How Long Should It Take to Produce a Brochure, a Website, an Ad? - Issue: 2002 Qtr 1
Getting your brand's message into the market is what it's all about. So what's taking so long? The answer is, creating marketing materials goes much faster if you have the brand strategy and key messaging figured out before you start writing copy and developing layouts.
Like the old carpenter maxim "measure twice, cut once," if you've nailed down your strategy and key selling points, the whole process is bound to be smoother.
Next steps: develop a Creative Brief document and a realistic budget. The Creative Brief document (or Creative Strategy) identifies objectives, audience, key selling points, timing and other aspects of the project that are key to getting the project produced. And having a realistic budget that everyone agrees to before work begins means there will be fewer surprises later.
Finally, manage the process. Make sure one person is responsible for managing the deadlines and the process through to completion…getting approvals, production estimates from printers, web site programming, etc. A project without realistic deadlines (milestones) is destined to take longer than it should…and cost more than it was supposed to.

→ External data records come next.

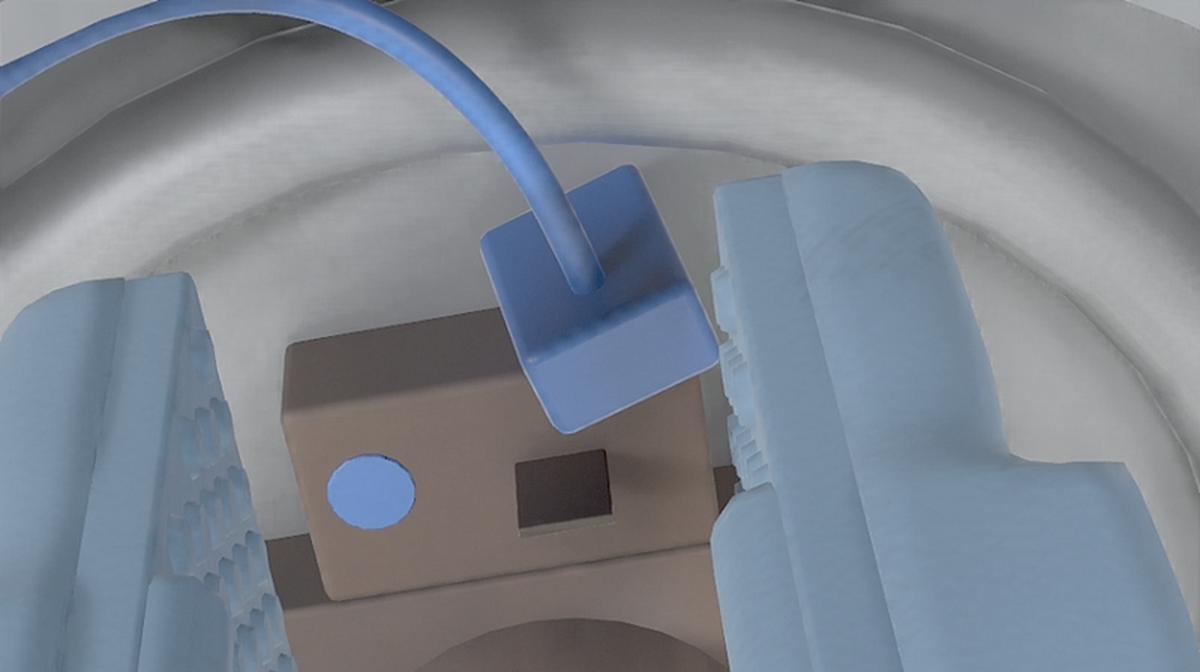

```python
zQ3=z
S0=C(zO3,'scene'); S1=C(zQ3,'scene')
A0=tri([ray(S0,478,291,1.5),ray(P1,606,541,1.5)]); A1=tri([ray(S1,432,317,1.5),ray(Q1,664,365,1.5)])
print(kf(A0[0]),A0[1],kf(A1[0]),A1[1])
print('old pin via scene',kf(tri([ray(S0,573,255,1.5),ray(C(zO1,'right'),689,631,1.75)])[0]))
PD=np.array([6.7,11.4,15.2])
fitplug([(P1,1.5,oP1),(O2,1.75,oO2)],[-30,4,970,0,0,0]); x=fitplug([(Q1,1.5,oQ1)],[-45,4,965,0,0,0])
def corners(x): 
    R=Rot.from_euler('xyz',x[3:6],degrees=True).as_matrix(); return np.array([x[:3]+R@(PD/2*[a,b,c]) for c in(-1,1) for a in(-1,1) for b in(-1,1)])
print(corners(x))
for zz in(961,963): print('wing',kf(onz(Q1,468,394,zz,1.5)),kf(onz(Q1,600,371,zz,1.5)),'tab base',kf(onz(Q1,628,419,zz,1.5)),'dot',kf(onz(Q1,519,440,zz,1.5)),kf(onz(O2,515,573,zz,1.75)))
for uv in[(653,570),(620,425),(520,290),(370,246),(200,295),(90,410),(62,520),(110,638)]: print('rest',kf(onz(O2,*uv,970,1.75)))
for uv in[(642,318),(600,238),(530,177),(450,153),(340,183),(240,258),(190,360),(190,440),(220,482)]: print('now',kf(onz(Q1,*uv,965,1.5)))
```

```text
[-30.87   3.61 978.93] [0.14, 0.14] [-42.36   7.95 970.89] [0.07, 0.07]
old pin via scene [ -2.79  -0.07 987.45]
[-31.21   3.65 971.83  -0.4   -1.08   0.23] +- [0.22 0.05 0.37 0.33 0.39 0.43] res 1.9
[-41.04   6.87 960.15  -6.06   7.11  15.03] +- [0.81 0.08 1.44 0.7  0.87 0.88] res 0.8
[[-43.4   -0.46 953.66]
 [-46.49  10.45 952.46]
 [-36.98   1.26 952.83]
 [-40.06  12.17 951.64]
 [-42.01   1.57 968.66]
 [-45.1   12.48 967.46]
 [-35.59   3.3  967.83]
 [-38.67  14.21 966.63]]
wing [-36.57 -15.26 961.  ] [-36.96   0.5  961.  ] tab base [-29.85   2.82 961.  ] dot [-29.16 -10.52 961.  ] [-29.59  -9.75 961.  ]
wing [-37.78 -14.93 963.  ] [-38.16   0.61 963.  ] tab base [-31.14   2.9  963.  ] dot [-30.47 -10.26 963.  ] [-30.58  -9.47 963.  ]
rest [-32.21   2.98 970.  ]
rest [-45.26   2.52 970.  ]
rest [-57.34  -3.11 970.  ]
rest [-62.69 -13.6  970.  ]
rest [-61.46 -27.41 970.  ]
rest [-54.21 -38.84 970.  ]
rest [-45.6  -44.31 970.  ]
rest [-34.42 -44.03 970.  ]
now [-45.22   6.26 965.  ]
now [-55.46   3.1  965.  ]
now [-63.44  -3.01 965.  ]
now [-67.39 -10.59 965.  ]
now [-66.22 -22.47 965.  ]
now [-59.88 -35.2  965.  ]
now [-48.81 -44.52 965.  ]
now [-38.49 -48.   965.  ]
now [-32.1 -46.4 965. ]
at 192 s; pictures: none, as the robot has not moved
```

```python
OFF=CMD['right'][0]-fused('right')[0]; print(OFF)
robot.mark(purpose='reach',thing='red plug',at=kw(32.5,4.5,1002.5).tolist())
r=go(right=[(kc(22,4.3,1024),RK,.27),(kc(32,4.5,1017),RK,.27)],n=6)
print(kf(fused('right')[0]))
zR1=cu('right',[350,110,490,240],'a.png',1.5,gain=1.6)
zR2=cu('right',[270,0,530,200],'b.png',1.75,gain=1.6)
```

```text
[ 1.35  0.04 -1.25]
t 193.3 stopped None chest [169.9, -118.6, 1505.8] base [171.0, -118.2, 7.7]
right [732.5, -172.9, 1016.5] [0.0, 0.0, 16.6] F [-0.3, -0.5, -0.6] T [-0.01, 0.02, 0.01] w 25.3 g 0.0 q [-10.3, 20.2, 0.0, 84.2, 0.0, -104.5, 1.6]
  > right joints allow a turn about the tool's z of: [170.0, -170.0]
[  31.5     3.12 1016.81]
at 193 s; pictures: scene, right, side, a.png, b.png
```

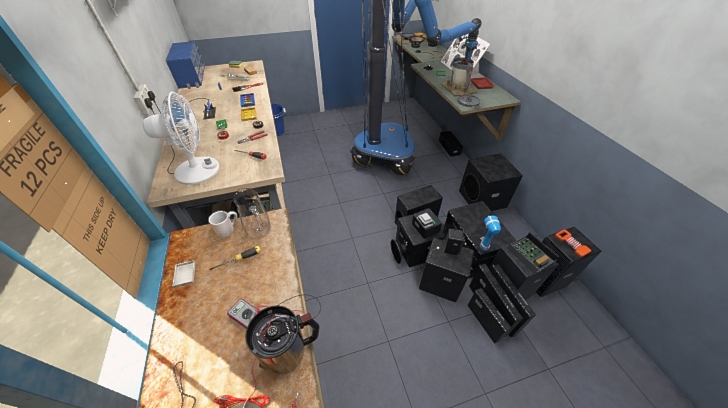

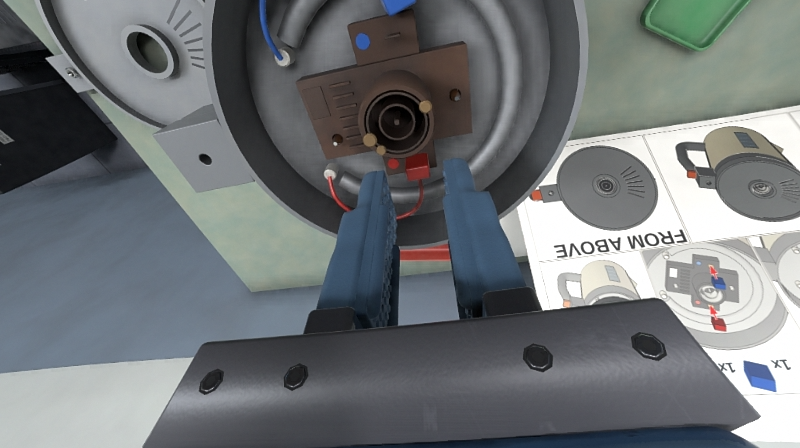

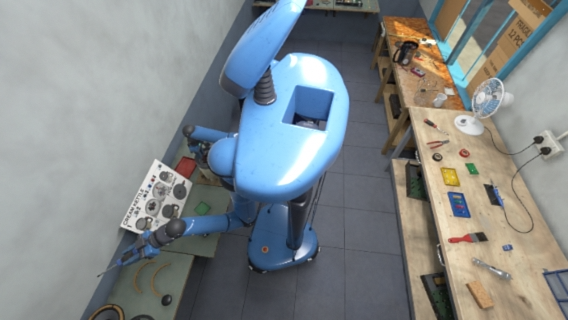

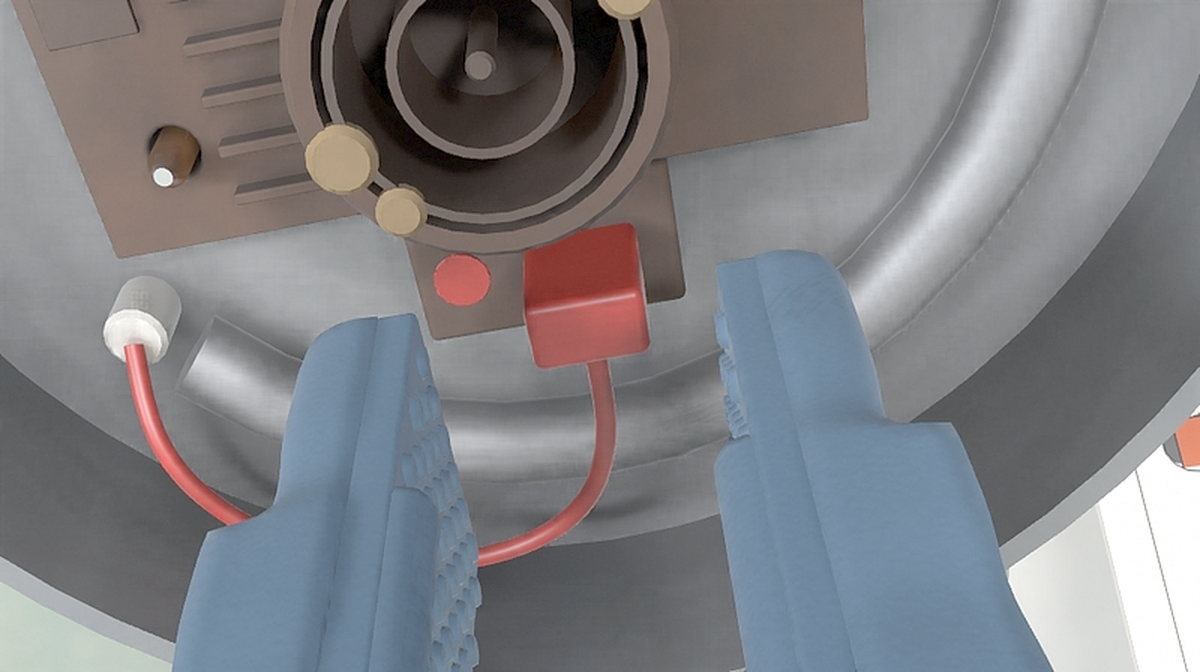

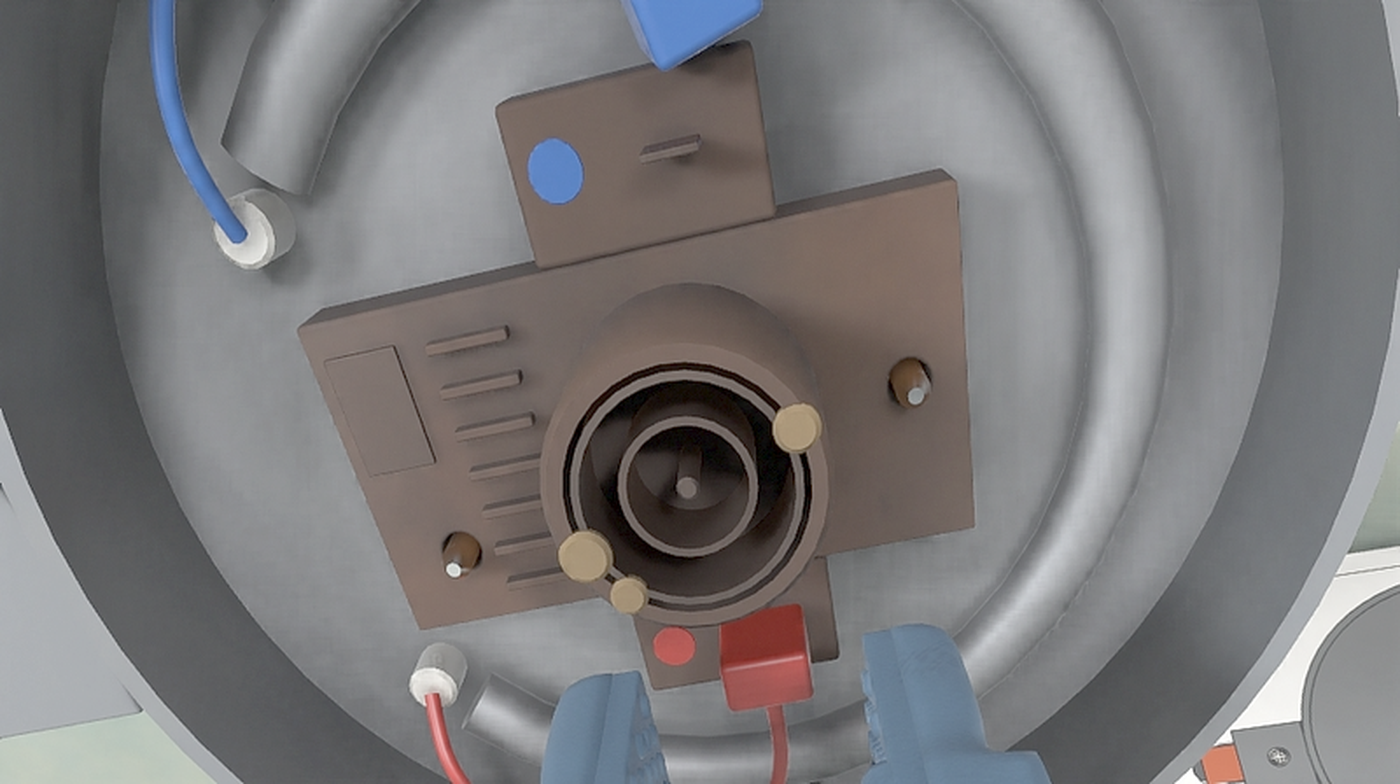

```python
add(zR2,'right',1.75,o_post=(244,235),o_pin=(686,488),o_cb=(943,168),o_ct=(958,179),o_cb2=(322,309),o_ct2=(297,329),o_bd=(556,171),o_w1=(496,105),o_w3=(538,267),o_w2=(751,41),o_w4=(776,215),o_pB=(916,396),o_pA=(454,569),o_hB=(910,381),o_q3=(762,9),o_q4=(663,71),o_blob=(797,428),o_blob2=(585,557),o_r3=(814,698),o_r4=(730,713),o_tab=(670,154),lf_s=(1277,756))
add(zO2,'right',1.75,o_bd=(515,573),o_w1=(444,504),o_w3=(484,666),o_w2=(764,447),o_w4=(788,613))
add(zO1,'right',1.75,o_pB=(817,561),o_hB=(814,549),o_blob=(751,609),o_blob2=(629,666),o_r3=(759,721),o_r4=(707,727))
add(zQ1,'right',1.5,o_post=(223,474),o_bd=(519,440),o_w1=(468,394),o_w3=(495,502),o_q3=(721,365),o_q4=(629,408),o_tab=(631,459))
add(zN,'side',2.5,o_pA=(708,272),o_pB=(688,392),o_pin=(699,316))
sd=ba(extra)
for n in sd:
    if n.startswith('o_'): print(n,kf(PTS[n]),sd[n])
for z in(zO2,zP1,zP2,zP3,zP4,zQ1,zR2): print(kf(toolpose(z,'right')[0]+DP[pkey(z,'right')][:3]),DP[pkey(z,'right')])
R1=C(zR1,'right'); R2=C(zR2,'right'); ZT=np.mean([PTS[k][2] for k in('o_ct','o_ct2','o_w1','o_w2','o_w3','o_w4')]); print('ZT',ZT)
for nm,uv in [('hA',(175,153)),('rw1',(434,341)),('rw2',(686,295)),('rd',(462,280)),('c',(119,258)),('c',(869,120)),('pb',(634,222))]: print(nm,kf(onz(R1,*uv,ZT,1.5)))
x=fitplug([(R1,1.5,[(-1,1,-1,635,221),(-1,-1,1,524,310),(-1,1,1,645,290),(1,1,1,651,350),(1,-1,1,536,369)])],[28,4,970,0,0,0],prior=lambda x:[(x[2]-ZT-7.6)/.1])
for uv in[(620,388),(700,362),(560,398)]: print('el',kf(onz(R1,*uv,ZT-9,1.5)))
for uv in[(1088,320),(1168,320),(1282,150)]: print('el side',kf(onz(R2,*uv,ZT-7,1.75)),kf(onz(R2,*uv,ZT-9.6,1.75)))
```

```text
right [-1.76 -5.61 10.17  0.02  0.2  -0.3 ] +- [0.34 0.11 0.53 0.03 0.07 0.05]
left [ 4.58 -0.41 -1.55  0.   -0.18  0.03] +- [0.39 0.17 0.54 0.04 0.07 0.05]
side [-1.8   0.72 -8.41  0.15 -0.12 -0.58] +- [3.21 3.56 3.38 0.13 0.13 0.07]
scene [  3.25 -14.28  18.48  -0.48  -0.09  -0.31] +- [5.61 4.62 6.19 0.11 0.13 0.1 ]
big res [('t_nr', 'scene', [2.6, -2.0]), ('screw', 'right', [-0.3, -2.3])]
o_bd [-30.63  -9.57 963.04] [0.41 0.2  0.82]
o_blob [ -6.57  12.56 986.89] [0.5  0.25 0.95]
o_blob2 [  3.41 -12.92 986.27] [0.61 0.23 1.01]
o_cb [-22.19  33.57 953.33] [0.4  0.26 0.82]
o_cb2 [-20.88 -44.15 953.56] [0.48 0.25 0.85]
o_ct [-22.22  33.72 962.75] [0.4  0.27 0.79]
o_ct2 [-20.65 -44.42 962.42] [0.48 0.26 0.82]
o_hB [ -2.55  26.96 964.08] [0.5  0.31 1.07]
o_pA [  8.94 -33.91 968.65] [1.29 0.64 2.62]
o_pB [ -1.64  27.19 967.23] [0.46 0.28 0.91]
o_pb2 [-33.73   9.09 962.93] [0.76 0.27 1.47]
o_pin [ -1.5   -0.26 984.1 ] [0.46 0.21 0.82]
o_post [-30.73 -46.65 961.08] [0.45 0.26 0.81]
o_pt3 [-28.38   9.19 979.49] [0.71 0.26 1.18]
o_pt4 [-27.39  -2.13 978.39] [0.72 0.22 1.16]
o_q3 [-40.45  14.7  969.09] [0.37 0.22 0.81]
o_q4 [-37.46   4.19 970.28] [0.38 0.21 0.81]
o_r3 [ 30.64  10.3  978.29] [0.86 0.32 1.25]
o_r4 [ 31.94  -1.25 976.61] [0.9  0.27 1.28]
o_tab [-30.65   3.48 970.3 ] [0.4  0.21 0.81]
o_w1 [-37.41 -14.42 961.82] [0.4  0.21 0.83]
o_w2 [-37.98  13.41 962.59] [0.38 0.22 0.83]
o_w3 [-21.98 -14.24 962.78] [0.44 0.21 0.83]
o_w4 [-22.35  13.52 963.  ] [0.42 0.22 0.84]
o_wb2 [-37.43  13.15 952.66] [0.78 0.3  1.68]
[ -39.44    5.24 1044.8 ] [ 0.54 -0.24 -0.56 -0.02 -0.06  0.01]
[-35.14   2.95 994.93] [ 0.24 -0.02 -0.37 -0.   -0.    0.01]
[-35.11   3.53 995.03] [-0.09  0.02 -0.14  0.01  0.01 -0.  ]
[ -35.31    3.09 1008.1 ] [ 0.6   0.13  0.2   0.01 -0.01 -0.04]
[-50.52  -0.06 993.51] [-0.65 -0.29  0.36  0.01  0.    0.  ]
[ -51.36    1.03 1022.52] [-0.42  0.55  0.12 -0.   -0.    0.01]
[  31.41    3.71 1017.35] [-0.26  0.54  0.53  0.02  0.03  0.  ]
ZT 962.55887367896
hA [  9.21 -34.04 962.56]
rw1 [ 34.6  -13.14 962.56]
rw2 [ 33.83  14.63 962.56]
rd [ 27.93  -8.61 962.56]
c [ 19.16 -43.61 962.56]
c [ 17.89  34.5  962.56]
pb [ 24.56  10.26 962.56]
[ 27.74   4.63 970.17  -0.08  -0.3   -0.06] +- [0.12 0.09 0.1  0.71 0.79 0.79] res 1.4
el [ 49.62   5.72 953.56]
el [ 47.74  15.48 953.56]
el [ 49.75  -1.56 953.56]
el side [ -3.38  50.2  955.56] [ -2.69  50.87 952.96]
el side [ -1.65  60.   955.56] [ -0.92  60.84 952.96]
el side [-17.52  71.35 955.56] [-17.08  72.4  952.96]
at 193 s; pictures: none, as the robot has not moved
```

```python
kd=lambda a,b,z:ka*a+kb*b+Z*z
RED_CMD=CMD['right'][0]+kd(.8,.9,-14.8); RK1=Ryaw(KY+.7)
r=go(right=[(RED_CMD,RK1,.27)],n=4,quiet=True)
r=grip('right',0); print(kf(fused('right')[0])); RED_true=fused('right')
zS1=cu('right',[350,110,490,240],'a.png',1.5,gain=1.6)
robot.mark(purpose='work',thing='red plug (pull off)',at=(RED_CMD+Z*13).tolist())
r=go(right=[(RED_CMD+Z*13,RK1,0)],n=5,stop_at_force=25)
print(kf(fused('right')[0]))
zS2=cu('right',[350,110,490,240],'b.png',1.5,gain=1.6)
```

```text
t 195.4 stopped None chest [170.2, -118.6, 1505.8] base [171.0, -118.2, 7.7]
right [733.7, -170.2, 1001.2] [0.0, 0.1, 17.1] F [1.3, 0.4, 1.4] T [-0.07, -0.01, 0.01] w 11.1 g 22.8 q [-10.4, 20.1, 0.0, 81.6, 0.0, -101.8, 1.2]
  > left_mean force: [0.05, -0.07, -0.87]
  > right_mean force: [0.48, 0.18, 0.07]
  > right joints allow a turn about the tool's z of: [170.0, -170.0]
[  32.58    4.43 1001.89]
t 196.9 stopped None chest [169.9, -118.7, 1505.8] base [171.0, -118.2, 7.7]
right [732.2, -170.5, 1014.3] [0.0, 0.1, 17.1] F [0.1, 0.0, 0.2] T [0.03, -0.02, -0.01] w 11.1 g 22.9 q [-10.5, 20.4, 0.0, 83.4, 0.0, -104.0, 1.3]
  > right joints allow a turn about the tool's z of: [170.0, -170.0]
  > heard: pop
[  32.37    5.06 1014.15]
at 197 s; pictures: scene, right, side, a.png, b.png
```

Here's a sample of the kinds of issues that need to be addressed in the Creative Brief:
- Situation Analysis
- Competitive Analysis
- Target Market
- Communications Objective
- Key Facts
- Reasons Why
- Tone
And here are some of the typical milestones that need to be managed throughout the process…and assigning deadlines is a very important part of the process:
- Open a project
- Write Creative Brief
- Creative quote
- Develop concepts
- Production quotes
- Client OK (with rounds of revisions)
- Final art
- Client OK
- To production
- Review/approve proofs
- Production complete
- Deliver
- Review/Critique
- Close job and process invoices
Develop the Creative Brief and production milestones appropriate for your needs and see how much less time it takes.